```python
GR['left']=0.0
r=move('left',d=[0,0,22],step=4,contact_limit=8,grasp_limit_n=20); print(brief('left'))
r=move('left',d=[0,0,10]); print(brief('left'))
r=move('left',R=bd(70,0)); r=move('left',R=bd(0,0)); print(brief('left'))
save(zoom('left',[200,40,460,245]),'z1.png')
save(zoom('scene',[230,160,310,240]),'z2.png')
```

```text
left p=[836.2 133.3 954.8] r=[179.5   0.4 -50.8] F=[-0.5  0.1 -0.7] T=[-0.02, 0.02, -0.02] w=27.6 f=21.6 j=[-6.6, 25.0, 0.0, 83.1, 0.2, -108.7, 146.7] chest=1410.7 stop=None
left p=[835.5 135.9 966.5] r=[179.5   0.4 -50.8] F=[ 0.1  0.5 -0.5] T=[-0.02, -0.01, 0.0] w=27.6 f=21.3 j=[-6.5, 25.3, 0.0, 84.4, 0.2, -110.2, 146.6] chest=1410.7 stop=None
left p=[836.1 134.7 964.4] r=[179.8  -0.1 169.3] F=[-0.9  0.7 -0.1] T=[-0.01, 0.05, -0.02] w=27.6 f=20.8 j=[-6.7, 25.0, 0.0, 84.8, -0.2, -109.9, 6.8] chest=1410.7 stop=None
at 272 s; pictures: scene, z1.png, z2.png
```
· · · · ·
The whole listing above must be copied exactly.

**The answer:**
```python
GR['left']=0.0
r=move('left',d=[0,0,22],step=4,contact_limit=8,grasp_limit_n=20); print(brief('left'))
r=move('left',d=[0,0,10]); print(brief('left'))
r=move('left',R=bd(70,0)); r=move('left',R=bd(0,0)); print(brief('left'))
save(zoom('left',[200,40,460,245]),'z1.png')
save(zoom('scene',[230,160,310,240]),'z2.png')
```

```text
left p=[836.2 133.3 954.8] r=[179.5   0.4 -50.8] F=[-0.5  0.1 -0.7] T=[-0.02, 0.02, -0.02] w=27.6 f=21.6 j=[-6.6, 25.0, 0.0, 83.1, 0.2, -108.7, 146.7] chest=1410.7 stop=None
left p=[835.5 135.9 966.5] r=[179.5   0.4 -50.8] F=[ 0.1  0.5 -0.5] T=[-0.02, -0.01, 0.0] w=27.6 f=21.3 j=[-6.5, 25.3, 0.0, 84.4, 0.2, -110.2, 146.6] chest=1410.7 stop=None
left p=[836.1 134.7 964.4] r=[179.8  -0.1 169.3] F=[-0.9  0.7 -0.1] T=[-0.01, 0.05, -0.02] w=27.6 f=20.8 j=[-6.7, 25.0, 0.0, 84.8, -0.2, -109.9, 6.8] chest=1410.7 stop=None
at 272 s; pictures: scene, z1.png, z2.png
```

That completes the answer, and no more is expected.